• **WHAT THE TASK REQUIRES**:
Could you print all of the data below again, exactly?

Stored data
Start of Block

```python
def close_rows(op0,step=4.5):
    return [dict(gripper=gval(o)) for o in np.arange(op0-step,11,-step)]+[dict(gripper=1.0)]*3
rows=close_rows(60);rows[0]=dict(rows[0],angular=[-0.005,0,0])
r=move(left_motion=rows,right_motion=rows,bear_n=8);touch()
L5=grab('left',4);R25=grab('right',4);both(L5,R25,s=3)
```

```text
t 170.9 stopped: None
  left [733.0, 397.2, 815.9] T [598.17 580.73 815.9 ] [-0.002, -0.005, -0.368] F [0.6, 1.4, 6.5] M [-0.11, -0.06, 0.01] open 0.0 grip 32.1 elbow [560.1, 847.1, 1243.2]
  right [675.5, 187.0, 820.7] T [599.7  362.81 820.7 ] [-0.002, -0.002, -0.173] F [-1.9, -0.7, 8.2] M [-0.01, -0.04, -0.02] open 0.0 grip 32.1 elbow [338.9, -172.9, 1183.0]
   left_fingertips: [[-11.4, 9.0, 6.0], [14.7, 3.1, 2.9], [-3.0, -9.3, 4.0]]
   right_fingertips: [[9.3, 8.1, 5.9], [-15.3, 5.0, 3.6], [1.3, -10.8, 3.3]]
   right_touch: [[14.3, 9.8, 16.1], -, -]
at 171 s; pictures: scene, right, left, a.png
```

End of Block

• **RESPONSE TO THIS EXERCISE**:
```python
def close_rows(op0,step=4.5):
    return [dict(gripper=gval(o)) for o in np.arange(op0-step,11,-step)]+[dict(gripper=1.0)]*3
rows=close_rows(60);rows[0]=dict(rows[0],angular=[-0.005,0,0])
r=move(left_motion=rows,right_motion=rows,bear_n=8);touch()
L5=grab('left',4);R25=grab('right',4);both(L5,R25,s=3)
```

```text
t 170.9 stopped: None
  left [733.0, 397.2, 815.9] T [598.17 580.73 815.9 ] [-0.002, -0.005, -0.368] F [0.6, 1.4, 6.5] M [-0.11, -0.06, 0.01] open 0.0 grip 32.1 elbow [560.1, 847.1, 1243.2]
  right [675.5, 187.0, 820.7] T [599.7  362.81 820.7 ] [-0.002, -0.002, -0.173] F [-1.9, -0.7, 8.2] M [-0.01, -0.04, -0.02] open 0.0 grip 32.1 elbow [338.9, -172.9, 1183.0]
   left_fingertips: [[-11.4, 9.0, 6.0], [14.7, 3.1, 2.9], [-3.0, -9.3, 4.0]]
   right_fingertips: [[9.3, 8.1, 5.9], [-15.3, 5.0, 3.6], [1.3, -10.8, 3.3]]
   right_touch: [[14.3, 9.8, 16.1], -, -]
at 171 s; pictures: scene, right, left, a.png
```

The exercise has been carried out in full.